According to the present invention, there is provided a medical material having a sponge layer composed of a crosslinked product of N-succinyl chitosan and gelatin and a reinforcing material layer composed of a nonwoven fabric, and a method for producing the medical material. The medical material of the present invention has safety, adhesion, water absorption, water retention, durability, biocompatibility, easy handling, preservability, bacterial barrier, suture, releasability from the wound surface, etc. Has high strength, excellent flexibility,
Excellent moisture permeability. Therefore, the medical material of the present invention is suitable as a medical material such as a wound dressing.

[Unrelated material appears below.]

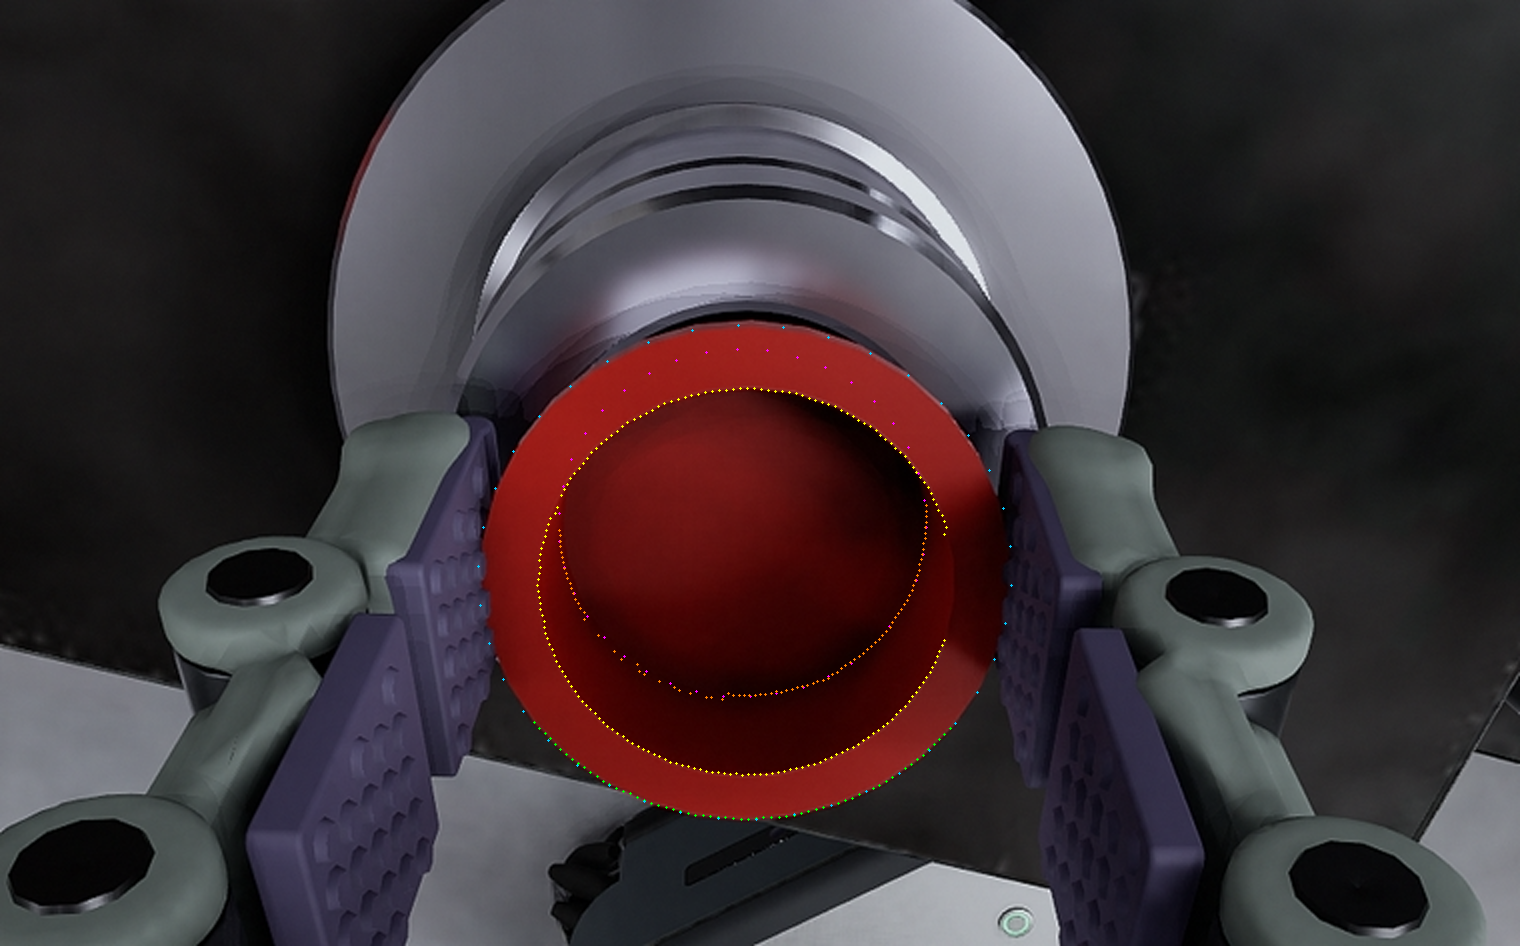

Further, according to the method for producing a medical material of the present invention, the steps are simplified, the process is efficient, and the production cost can be reduced. Further, since an organic solvent is not used, a safer medical material can be manufactured.

Claims (10)

[Claims] 1. A medical material having a sponge layer composed of a crosslinked product of N-succinylchitosan and gelatin and a reinforcing material layer composed of a nonwoven fabric. 2. The medical material according to claim 1, wherein the sponge layer has been irradiated. 3. The medical material according to claim 1, wherein the crosslinking is performed by a compound having at least two epoxy groups. 4. The medical material according to claim 1, wherein the nonwoven fabric is made of a natural fiber or a synthetic fiber. 5. The medical material according to claim 1, wherein the sponge layer contains an antibacterial agent. 6. The medical material according to claim 5, wherein the antimicrobial agent is at least one selected from the group consisting of a sulfa antimicrobial agent, an aminoglycoside antimicrobial agent, a penicillin antimicrobial agent, and an inorganic antimicrobial agent. 7. A method for producing a medical material, comprising bringing an aqueous solution containing N-succinylchitosan, gelatin and a crosslinking agent into contact with a nonwoven fabric and freeze-drying the same. 8. A method for producing a medical material, comprising bringing an aqueous solution containing N-succinylchitosan, gelatin, a crosslinking agent and an antibacterial agent into contact with a nonwoven fabric and freeze-drying the same. 9. A method for producing a medical material, comprising contacting an aqueous solution containing N-succinylchitosan, gelatin and a cross-linking agent with a nonwoven fabric, freeze-drying the resulting solution, and further irradiating the resulting freeze-dried product with radiation. Method. 10. A medical product comprising contacting an aqueous solution containing N-succinylchitosan, gelatin, a cross-linking agent and an antibacterial agent with a nonwoven fabric and freeze-drying the resultant, and further irradiating the resulting freeze-dried product with radiation. Material manufacturing method.